Consistently under pressure and operating with a limited play sheet, Freeman completed just 20 of 53 passes for 190 yards and one interception against the Giants. He was wildly inaccurate to every level, and a dozen or more dropbacks ended with Freeman picking himself up off the MetLife Stadium turf.
Hindsight is always 20/20, but this was a predictable outcome given the circumstances.
A desperate team lacking a real answer under center, the Vikings made a midseason move for Freeman and then threw him to the wolves just days after acquiring him. The 25-year-old is certainly much better than what he showed Monday night, but there was no chance for anyone to see it.
In fact, this was akin to a team acquiring a quarterback sometime in August and giving him live-game reps in the preseason. Those players typically struggle, and usually to the magnitude in which Freeman did against the Giants.
However, the difference here is this was a regular-season game on Monday Night Football, making the Vikings' decision to start Freeman an embarrassing mistake that should now reverberate throughout the organization.
Put this disaster on general manager Rick Spielman, who lured Freeman to Minnesota and then signed off on starting him so quickly after his release from Tampa Bay. Put it on Leslie Frazier, a lame-duck coach who is looking for any way to salvage a sinking season and job. Even offensive coordinator Bill Musgrave deserves blame, as he continued a season of clueless game plans and zero adjustments.
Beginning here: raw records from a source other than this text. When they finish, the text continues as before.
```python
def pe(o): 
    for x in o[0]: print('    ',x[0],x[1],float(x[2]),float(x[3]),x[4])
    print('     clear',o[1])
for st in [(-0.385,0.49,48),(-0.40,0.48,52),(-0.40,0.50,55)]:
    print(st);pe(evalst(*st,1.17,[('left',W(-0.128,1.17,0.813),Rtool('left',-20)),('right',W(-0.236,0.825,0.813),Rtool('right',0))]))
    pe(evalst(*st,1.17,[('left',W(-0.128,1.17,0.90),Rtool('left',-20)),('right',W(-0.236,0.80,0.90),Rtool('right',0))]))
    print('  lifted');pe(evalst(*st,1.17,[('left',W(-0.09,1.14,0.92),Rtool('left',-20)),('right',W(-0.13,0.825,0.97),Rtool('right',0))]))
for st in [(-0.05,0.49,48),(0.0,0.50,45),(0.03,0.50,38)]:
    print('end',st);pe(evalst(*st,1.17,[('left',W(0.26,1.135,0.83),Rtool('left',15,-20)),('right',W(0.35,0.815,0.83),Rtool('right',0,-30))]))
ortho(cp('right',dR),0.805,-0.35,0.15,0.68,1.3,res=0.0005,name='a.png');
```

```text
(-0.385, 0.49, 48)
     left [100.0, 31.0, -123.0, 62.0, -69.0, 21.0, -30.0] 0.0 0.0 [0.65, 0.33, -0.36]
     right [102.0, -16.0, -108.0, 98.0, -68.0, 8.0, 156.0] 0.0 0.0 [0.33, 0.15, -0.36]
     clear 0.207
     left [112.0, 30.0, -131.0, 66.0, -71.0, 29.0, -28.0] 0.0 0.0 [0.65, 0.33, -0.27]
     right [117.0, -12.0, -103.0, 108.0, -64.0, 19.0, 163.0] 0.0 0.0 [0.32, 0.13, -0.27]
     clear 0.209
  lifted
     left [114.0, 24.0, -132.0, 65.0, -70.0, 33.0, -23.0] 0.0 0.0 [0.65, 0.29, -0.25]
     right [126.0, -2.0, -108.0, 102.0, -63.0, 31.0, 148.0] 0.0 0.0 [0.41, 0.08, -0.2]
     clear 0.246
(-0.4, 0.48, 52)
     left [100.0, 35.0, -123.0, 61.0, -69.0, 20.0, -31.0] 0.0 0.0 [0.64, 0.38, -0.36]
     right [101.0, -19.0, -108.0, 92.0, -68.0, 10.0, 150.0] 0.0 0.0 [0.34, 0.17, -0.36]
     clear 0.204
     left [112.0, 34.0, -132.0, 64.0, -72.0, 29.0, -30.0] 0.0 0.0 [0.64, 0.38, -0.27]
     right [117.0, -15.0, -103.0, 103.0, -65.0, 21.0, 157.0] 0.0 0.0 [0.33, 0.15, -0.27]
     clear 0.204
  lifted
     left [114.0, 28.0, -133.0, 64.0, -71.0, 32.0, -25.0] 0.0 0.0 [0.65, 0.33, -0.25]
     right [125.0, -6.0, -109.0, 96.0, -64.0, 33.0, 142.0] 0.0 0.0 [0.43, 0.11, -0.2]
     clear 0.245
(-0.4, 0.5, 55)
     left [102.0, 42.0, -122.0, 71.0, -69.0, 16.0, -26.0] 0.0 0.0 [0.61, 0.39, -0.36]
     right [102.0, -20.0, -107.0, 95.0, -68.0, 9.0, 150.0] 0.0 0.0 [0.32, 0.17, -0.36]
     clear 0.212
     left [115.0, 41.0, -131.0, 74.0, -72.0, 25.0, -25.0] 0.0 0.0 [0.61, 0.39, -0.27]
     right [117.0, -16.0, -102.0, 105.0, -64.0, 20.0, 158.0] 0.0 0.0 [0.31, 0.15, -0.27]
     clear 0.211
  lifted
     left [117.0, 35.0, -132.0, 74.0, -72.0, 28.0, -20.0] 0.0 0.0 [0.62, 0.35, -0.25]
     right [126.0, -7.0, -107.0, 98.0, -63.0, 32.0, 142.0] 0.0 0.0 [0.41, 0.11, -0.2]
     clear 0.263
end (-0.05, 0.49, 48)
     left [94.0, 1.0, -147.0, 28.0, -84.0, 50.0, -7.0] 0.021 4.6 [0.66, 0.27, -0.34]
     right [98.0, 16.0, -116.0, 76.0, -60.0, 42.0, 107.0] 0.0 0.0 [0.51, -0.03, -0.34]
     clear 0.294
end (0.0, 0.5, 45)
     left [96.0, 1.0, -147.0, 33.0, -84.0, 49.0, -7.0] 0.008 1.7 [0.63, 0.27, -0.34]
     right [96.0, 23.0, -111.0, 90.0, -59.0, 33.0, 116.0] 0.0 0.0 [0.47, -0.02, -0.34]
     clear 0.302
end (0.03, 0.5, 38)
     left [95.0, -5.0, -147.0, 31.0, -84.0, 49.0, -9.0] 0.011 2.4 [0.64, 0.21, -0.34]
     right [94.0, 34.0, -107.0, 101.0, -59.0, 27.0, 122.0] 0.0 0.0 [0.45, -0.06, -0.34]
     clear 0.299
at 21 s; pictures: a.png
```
The Vikings set up Josh Freeman to fail, and he did so in terrific fashion Monday night.
Now, the answers at quarterback in Minnesota seem so far away.
The organization, for all intents and purposes, gave up on Christian Ponder the day it acquired Freeman. Matt Cassel is an older, fading QB who shouldn't be a starter for any NFL team now or in the future. And both internal and external doubts on whether Freeman is anything near an answer at signal-caller, in 2013 or beyond, have only been exasperated.
The Vikings look like a team that needs a clean sweep, from general manager to head coach to quarterback.
Freeman will likely continue to get looks, for no other reason than the Vikings are paying him $2 million for the rest of this season. He'll be better, too, as Monday night was probably the basement for NFL quarterback play.
The Vikings still have no answers at the game's most important position.
At 1-5, and with two games against division rivals up next, Minnesota can all but call 2013 a lost season. If that's the case, Coach Frazier will be gone, and either Spielman or the next general manager will be picking Minnesota's future franchise quarterback next May.